病院やクリニックで治療を受けていると、自分の病名や治療経過、回復見込みなどを公的に証明しなければいけないことがあります。さまざまな理由があるとは思いますが、一番多いのは会社に対しての休職や復職の診断書でしょう。

しかしながら、内科や外科など身体の病気の診断書と異なり、精神科や心療内科の診断書はあいまいな部分も多く、認識の誤解から様々な問題が生じることが少なくありません。

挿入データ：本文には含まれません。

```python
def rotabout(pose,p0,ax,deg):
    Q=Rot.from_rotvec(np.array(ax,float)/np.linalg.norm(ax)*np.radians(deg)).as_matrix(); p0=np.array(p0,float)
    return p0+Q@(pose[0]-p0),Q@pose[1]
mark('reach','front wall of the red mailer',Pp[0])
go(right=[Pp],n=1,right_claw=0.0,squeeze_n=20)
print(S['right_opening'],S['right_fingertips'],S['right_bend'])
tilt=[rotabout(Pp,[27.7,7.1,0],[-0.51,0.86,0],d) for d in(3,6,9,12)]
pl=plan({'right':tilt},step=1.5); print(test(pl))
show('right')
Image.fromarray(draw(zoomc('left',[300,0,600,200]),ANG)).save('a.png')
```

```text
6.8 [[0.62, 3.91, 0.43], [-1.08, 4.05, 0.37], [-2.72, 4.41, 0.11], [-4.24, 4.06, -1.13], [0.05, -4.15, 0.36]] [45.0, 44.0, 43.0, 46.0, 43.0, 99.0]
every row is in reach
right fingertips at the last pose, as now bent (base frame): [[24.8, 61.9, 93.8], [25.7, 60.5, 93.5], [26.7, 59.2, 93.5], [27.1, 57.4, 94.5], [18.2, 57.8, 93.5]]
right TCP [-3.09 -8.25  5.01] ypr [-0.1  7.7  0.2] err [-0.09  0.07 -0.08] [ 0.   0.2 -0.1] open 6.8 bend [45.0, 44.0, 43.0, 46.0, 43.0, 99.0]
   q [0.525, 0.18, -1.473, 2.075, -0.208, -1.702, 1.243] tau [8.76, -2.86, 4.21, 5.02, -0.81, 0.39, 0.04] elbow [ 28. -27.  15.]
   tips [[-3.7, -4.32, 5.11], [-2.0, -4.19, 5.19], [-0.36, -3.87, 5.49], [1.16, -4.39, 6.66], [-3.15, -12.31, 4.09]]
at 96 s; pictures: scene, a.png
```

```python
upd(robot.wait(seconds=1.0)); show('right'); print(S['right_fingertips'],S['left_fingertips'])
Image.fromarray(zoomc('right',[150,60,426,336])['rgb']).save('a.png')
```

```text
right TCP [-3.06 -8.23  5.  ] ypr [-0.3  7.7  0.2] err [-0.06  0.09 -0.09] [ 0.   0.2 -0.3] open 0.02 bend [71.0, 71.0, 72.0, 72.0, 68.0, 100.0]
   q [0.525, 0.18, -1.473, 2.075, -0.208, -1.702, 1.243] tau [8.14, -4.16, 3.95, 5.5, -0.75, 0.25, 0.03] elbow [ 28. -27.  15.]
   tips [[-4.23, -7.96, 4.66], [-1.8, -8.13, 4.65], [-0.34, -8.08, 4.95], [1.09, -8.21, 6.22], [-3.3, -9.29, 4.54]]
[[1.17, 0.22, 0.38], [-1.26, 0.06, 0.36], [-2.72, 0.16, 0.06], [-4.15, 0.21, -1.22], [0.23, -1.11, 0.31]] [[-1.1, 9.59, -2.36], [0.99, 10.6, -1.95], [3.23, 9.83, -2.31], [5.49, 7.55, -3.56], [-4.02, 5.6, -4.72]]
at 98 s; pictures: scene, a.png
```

職場の方からすると、急に従業員から休職や復職の診断書を渡され対応に困ったり、患者さん本人からすると、診断書を持っていったのに受け取ってもらえなかったり…と、診断書がありながら休職・復職がスムーズにいかないことも少なくありません。

また、病名や期間についても曖昧で、診断書を見てもどういう状況なのか判断しにくいという声もきかれます。実際のところ、よくわからない部分が多いかと思います。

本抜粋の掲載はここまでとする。